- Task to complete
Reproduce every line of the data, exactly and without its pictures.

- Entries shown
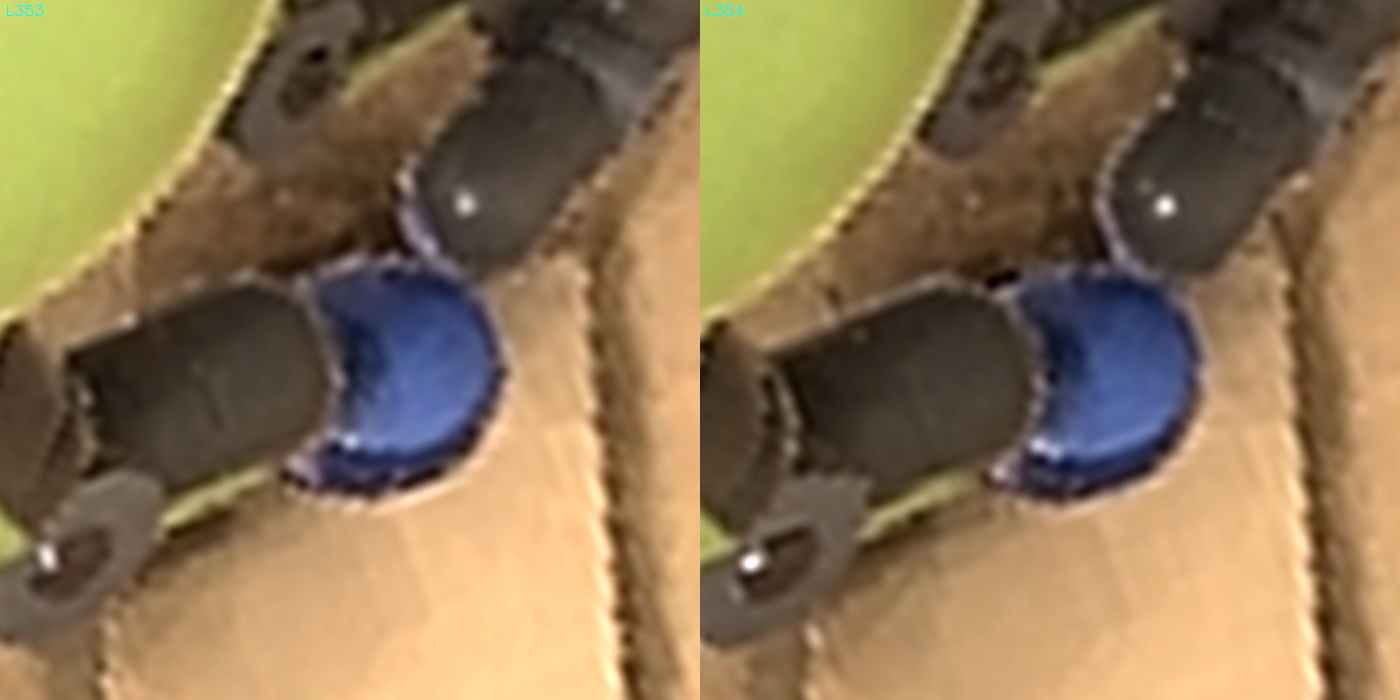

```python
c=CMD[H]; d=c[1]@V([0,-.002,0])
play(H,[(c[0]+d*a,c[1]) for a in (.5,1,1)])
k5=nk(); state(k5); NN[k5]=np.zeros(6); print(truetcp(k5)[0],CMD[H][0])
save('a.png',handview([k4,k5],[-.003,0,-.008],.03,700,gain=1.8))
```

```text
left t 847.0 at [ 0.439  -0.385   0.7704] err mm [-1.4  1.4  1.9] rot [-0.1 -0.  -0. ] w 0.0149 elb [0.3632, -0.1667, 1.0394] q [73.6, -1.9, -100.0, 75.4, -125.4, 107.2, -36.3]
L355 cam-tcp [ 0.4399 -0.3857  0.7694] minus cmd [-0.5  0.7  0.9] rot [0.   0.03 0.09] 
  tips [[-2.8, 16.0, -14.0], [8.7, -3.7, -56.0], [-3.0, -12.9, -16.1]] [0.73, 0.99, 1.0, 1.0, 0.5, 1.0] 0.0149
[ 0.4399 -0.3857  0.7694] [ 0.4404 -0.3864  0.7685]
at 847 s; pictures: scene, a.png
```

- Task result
```python
c=CMD[H]; d=c[1]@V([0,-.002,0])
play(H,[(c[0]+d*a,c[1]) for a in (.5,1,1)])
k5=nk(); state(k5); NN[k5]=np.zeros(6); print(truetcp(k5)[0],CMD[H][0])
save('a.png',handview([k4,k5],[-.003,0,-.008],.03,700,gain=1.8))
```

```text
left t 847.0 at [ 0.439  -0.385   0.7704] err mm [-1.4  1.4  1.9] rot [-0.1 -0.  -0. ] w 0.0149 elb [0.3632, -0.1667, 1.0394] q [73.6, -1.9, -100.0, 75.4, -125.4, 107.2, -36.3]
L355 cam-tcp [ 0.4399 -0.3857  0.7694] minus cmd [-0.5  0.7  0.9] rot [0.   0.03 0.09] 
  tips [[-2.8, 16.0, -14.0], [8.7, -3.7, -56.0], [-3.0, -12.9, -16.1]] [0.73, 0.99, 1.0, 1.0, 0.5, 1.0] 0.0149
[ 0.4399 -0.3857  0.7694] [ 0.4404 -0.3864  0.7685]
at 847 s; pictures: scene, a.png
```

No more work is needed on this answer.